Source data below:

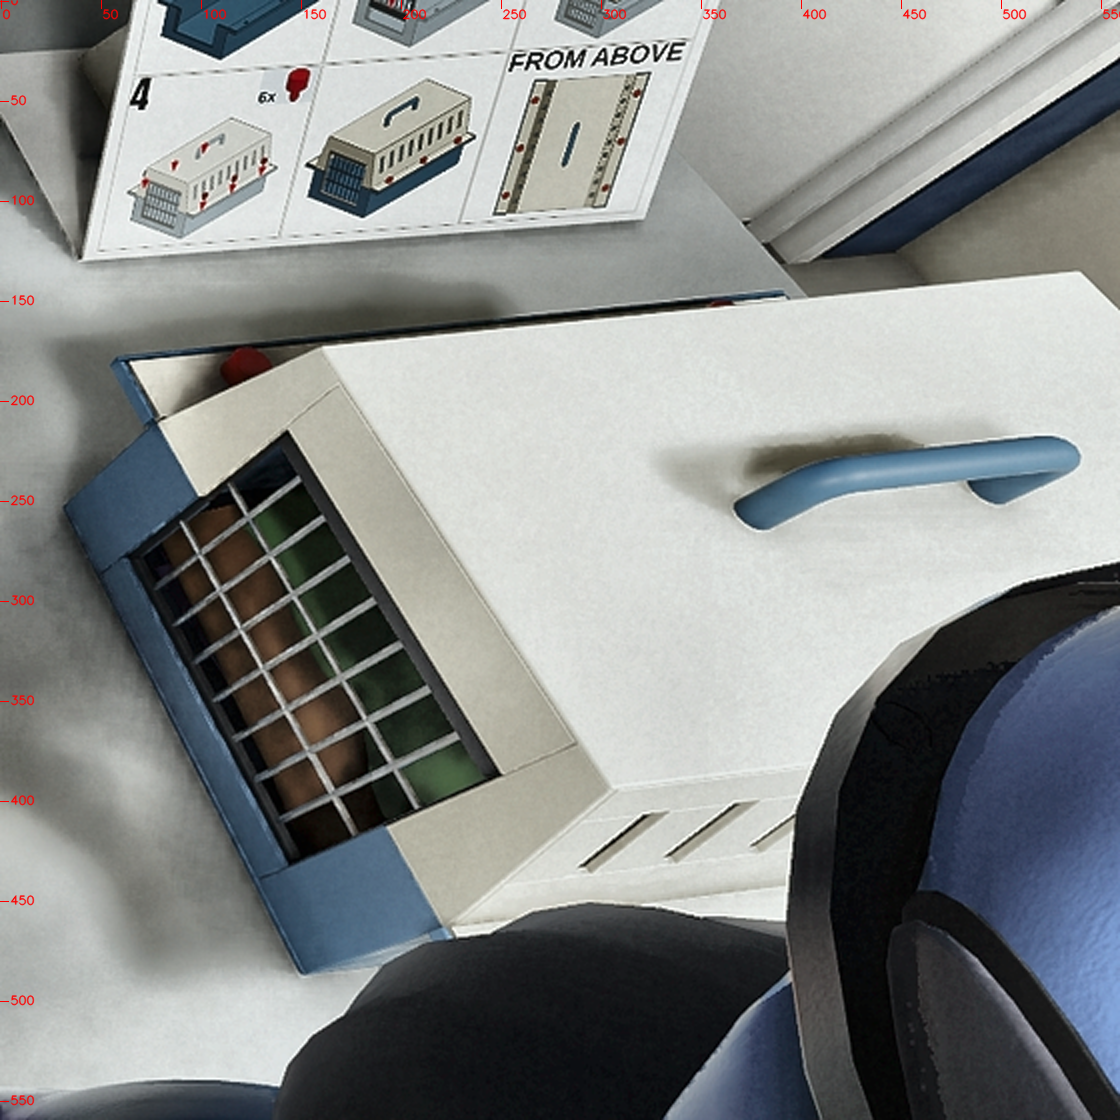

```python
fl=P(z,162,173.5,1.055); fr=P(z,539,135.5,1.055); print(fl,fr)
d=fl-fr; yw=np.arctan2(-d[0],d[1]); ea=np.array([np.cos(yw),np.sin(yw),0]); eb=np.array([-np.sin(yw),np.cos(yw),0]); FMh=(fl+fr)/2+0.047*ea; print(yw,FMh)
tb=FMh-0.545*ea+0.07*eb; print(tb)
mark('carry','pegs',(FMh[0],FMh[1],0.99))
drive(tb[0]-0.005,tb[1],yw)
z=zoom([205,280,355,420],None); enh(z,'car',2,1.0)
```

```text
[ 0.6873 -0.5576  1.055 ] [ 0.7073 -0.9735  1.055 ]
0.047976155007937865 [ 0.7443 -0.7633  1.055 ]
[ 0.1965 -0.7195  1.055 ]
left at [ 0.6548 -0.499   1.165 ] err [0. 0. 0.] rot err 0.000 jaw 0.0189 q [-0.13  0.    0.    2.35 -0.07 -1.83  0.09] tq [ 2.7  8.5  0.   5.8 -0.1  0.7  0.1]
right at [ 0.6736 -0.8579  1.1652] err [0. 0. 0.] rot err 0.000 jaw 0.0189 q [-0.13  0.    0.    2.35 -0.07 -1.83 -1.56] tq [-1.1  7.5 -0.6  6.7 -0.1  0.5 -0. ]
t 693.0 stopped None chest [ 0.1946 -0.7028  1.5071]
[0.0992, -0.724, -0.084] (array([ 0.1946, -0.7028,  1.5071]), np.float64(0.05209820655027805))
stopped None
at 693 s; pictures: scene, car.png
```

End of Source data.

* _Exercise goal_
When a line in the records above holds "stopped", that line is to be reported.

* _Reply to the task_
t 693.0 stopped None chest [ 0.1946 -0.7028  1.5071]
stopped None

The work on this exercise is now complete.